The disease in the Estonian pig was diagnosed by a EU lab in Spain.

There are 15 pig farming enterprises within an eight-kilometer radius of the carcass, which was found in Hummuli in southern Estonia. Partel has established additional strict measures on slaughter and movement of animals for these farms.

Agriculture Minister Ivari Padar said in a media statement: “Restrictions are likely on the way for export of live pigs. These do not impact meat and meat products.”

Source: ERR News

The cost of Russian import ban

The Estonian Institute of Economic Research has put a number on last month’s Russian ban on the import of food products, fish, meat, and fruit and vegetables from EU nations.

The direct loss is only 75 million euros, the sum of the banned products exported to Russia annually, while that figure doubles as many raw ingredients are exported to neighboring countries, which would have been processed and sent to Russia.
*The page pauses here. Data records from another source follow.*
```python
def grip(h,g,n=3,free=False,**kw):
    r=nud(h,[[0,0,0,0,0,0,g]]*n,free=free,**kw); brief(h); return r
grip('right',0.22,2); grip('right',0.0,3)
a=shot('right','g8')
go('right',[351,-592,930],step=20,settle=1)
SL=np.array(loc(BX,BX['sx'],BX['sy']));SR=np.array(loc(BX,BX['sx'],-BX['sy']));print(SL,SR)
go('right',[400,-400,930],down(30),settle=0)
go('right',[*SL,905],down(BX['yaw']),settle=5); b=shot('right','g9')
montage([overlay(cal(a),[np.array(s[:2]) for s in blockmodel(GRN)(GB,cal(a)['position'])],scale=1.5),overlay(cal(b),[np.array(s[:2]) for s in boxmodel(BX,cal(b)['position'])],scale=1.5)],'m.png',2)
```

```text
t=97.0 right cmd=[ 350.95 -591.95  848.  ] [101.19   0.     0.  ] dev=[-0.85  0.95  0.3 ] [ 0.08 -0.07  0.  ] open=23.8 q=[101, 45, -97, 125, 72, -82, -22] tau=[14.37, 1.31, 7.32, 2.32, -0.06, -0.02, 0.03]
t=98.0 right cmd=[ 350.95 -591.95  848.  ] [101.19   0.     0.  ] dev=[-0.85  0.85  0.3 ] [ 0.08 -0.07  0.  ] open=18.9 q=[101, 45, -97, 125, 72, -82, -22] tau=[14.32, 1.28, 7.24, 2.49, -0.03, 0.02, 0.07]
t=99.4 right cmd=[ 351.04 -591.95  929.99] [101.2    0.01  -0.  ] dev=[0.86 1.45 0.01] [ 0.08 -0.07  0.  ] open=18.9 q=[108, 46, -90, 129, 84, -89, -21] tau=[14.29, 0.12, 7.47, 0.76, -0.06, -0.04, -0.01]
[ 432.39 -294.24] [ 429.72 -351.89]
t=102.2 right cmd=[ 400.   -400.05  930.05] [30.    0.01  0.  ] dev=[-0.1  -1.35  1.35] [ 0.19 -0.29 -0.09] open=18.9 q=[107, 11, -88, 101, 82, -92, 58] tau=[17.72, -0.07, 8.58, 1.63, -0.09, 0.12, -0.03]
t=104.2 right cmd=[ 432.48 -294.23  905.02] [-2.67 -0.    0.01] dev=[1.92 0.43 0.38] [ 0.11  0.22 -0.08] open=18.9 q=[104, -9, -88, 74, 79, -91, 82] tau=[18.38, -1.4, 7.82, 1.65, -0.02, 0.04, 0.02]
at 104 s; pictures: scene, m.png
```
Cheese manufacturers are suffering the most, with their losses calculated at 27 million euros. Raw fish and fish products make up 15 million euros annually in exports to the eastern neighbor, with milk and dairy products in a similar bracket.

Losses from indirect exports to Russia are hitting the dairy industry the hardest.
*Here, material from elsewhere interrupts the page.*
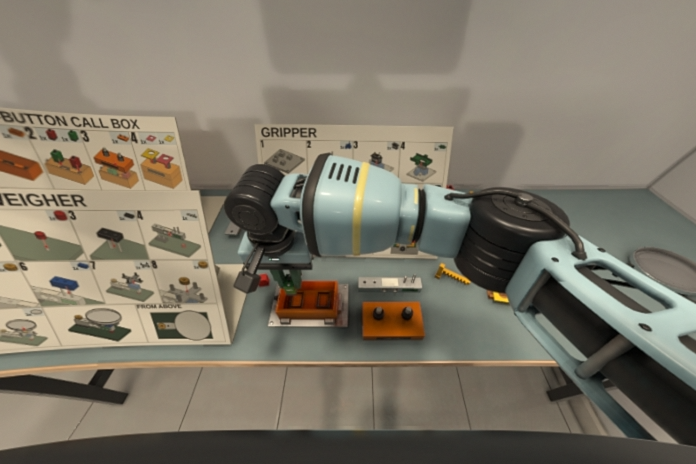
Marje Josing, the head of the institute, said the figures are food for thought for companies which have failed to diversify markets, adding that businesses have played safe in comfortable schemes of selling raw material, instead of adding value or trying to crack Scandinavian or German markets.

She said looking at the bigger picture, the food industry is growing in the world, and demand is increasing.

Source: ERR News

Fish industry looking towards Africa

Russia sanctions and the turmoil in Ukraine have forced Estonian fisheries to look elsewhere for export markets, with Africa showing interest.

Head of the Estonian Fishing Association, Mart Undrest, said there is Baltic herring still to be sold and it will not keep beyond the end of September.

Undrest said the Russian and Ukrainian Baltic herring and sprat markets have dropped off and they have been actively seeking new markets, already netting some results.

The first shipment of a few hundred tons was sent to Africa in June and more was ordered, Undrest said, adding that it takes a little more than a month to transport the fish to Africa, and a second path should arrive there in a few weeks.

Source: ERR News

Products meant for Russian market can be sold in Estonia

Russian-bound food turned back at the border can be sold in Estonia if special permission has been granted by the Veterinary and Food Board and the sale outlet is furnished with Estonian-language information, the agency’s director said. To this point no company has pursued this option.

“It is allowed in exceptional cases to market food packaged for the Russian market in Estonia, if a company needs to do so,” said Ago Pärtel, the director general of the Veterinary and Food Board, on ERR radio.

Meanwhile, Pärtel said, the agency has been sending out letters to far-flung markets to inquire about import requirements for milk products. The countries included Indonesia, Taiwan, Kenya and Tanzania.

Russian Prime Minister Dmitri Medvedev announced on August 7 that Russia would slap a one-year ban on all EU, US, Australian, Canadian and Norwegian meat, dairy and produce. In particular, the Estonian dairy and fishery sector could be heavily impacted.